You know I really do understand what you're going through. Anything that goes on with my body or if I hear of a new strand of flu i am extremely jumpy and convince myself that I have whatever it is. I have gotten really good and talking my way into medical examinations almost as if I know what to say to get what I want. I believe my second home is the hospital. Sad when they know you by heart and you can talk to them like you've known them for years.
Anyway your story reminded me of one of my own. I was about your age when it happened.
I had convinced myself there was something wrong with my brain and I had a panic attack. I told my husband that we had to go to the hospital to get a cat scan done right away! So we went at 3 in the morning to the hospital! Once we were in the room my anxiety was getting the best of me and I was pacing like a caged animal.
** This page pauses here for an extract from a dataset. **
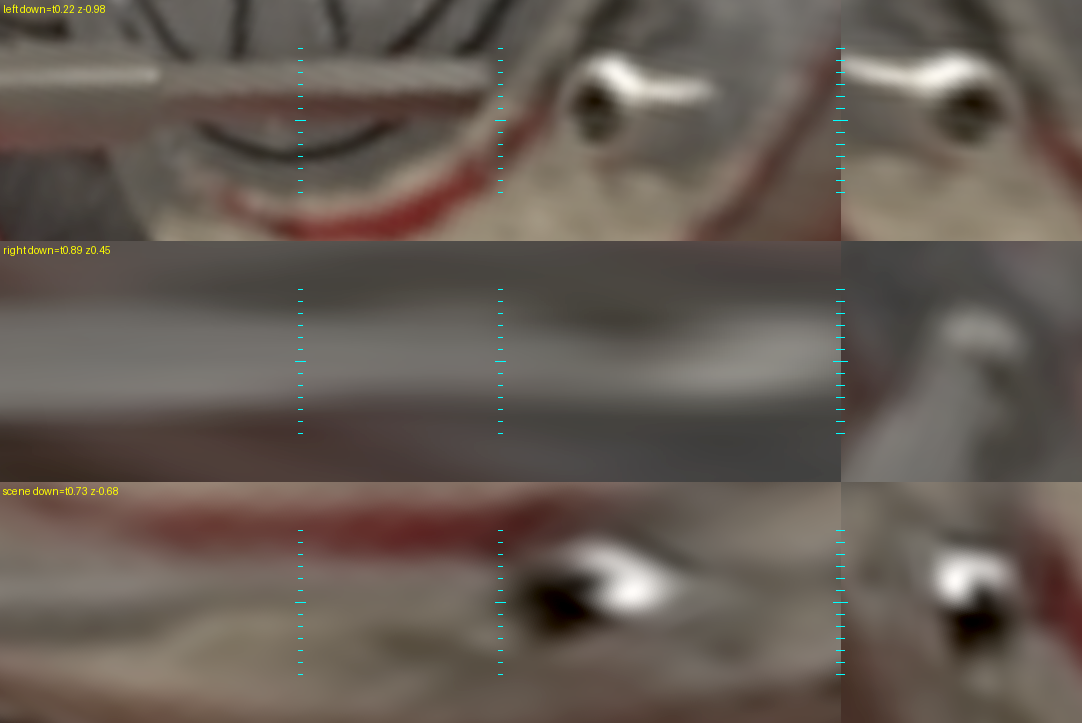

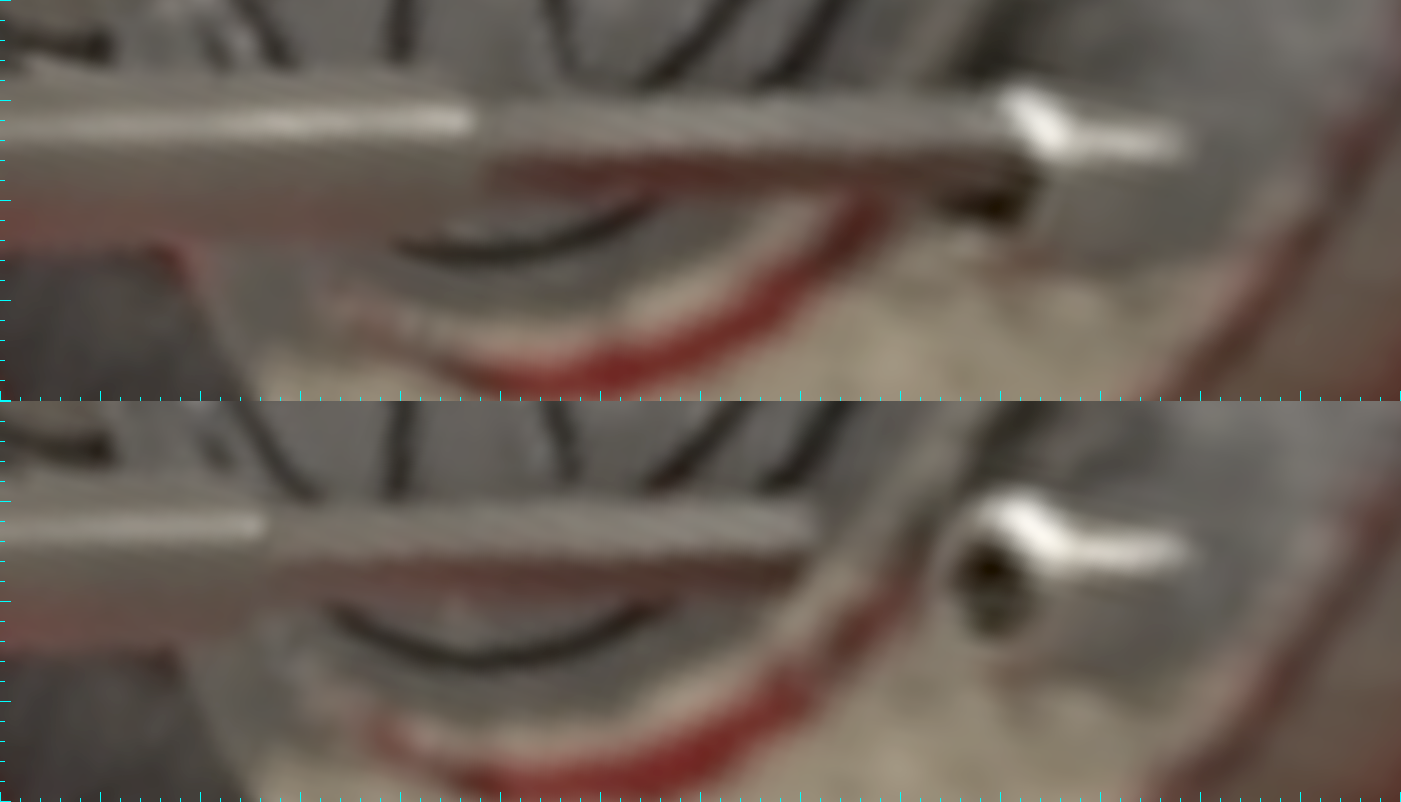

My husband kept trying to calm me down, but it wasn't working. Only my latch can and that was my mom at the time. This doctor comes in and he's talking to me getting an ideal what's going on and out of the blue he says well it could be an aneurysm. My eyes shot open wide and I immediately switched gears to 'oh no i have an aneurysm'! I started to freak out!
Now the funny part of this was my husbands reaction to what this doctor said. His eyes had widened and he looked MAD. I don't think I've ever seen him that mad before. That poor doctor had no ideal of knowing what my issues were! My husband started screaming at this guy. "Why would you say that to her??? Do you know how much she is going to worry about this now??? You better give her a cat scan right now before she starts having a full blown panic attack!" I thought for sure he was going to hit him and I know the doctor did. He muttered sorry to me and ran out of the room. Five minutes later, I'm on the gurney to go to radiology.
Oh and uh....
absolutely nothing was wrong!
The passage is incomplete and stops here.